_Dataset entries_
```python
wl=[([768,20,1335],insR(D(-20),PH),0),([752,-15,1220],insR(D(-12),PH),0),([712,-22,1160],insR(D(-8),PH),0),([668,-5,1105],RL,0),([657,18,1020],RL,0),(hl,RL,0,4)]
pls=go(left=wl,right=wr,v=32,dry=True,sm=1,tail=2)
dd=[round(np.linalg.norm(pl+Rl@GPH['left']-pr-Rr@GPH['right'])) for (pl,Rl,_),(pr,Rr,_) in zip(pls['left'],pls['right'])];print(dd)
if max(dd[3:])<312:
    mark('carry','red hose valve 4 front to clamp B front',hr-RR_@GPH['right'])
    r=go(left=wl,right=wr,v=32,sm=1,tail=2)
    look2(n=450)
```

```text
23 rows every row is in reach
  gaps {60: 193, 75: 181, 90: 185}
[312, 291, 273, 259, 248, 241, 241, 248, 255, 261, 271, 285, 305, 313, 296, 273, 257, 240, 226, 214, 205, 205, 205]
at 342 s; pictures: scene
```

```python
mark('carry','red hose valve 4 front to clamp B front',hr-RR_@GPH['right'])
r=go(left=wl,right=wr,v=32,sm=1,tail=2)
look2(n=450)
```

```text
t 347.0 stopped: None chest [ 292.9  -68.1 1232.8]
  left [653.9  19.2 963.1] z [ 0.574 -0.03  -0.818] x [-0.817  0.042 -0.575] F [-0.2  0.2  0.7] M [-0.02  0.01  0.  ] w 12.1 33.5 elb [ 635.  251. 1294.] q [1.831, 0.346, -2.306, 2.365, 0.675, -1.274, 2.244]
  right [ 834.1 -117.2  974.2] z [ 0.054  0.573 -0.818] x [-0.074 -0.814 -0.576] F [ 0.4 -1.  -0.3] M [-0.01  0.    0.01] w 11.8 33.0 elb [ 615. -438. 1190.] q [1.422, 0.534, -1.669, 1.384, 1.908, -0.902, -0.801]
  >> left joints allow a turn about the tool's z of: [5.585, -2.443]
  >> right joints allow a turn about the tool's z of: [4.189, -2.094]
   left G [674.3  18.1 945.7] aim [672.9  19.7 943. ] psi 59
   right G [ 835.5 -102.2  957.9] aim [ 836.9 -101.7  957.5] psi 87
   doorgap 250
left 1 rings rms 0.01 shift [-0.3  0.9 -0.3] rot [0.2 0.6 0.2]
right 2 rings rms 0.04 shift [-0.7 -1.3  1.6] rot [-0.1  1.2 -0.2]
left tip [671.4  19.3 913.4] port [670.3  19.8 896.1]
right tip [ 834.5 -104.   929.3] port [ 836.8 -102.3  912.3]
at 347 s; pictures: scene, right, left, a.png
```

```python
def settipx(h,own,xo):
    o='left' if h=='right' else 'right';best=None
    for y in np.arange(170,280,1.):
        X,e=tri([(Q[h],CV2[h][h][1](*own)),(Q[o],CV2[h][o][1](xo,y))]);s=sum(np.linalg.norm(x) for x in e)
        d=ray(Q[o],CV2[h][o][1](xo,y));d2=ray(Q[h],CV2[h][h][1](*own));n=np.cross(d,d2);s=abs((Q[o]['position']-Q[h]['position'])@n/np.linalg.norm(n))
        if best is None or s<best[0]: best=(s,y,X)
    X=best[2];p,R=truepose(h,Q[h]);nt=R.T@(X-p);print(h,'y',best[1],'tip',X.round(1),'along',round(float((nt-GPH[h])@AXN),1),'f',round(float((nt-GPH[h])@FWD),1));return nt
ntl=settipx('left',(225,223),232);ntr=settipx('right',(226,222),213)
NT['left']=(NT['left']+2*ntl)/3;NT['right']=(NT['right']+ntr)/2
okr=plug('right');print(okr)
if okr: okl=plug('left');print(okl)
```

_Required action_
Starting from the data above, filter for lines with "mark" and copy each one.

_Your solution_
    mark('carry','red hose valve 4 front to clamp B front',hr-RR_@GPH['right'])
mark('carry','red hose valve 4 front to clamp B front',hr-RR_@GPH['right'])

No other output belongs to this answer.